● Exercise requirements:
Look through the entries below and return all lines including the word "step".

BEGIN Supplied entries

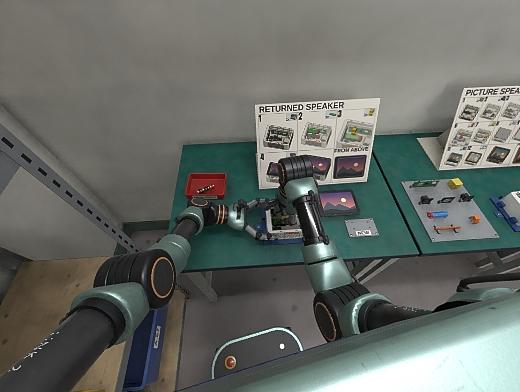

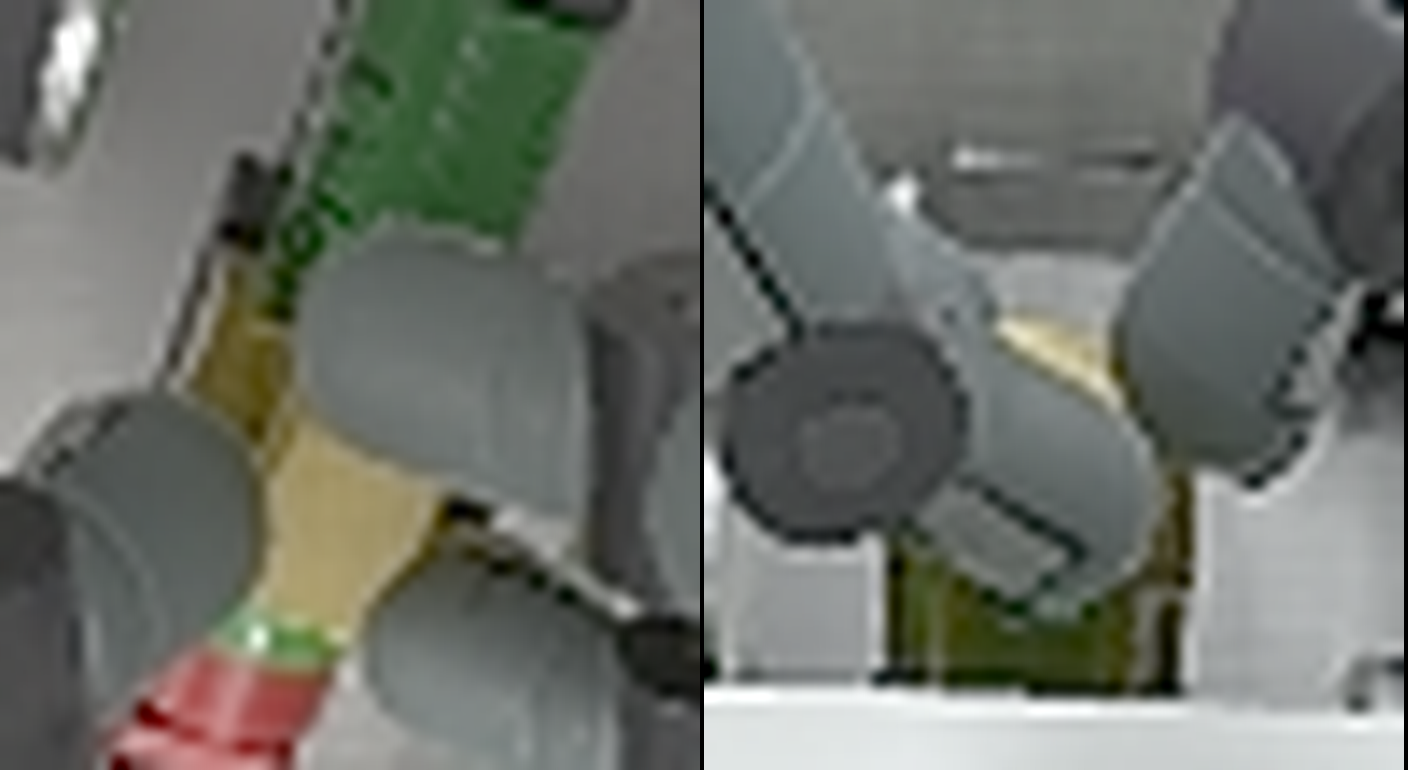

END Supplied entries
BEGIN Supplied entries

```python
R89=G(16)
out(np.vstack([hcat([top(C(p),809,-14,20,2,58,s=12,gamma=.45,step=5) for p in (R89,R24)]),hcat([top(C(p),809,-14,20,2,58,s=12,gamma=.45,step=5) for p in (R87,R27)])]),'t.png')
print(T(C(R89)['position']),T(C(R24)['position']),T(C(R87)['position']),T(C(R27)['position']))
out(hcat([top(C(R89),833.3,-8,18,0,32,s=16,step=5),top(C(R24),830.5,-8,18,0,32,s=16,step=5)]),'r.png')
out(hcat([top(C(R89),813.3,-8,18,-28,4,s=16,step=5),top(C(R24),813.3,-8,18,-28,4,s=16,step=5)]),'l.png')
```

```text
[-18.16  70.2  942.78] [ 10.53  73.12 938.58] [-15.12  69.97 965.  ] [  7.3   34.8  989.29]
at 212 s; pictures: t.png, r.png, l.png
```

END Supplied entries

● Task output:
out(np.vstack([hcat([top(C(p),809,-14,20,2,58,s=12,gamma=.45,step=5) for p in (R89,R24)]),hcat([top(C(p),809,-14,20,2,58,s=12,gamma=.45,step=5) for p in (R87,R27)])]),'t.png')
out(hcat([top(C(R89),833.3,-8,18,0,32,s=16,step=5),top(C(R24),830.5,-8,18,0,32,s=16,step=5)]),'r.png')
out(hcat([top(C(R89),813.3,-8,18,-28,4,s=16,step=5),top(C(R24),813.3,-8,18,-28,4,s=16,step=5)]),'l.png')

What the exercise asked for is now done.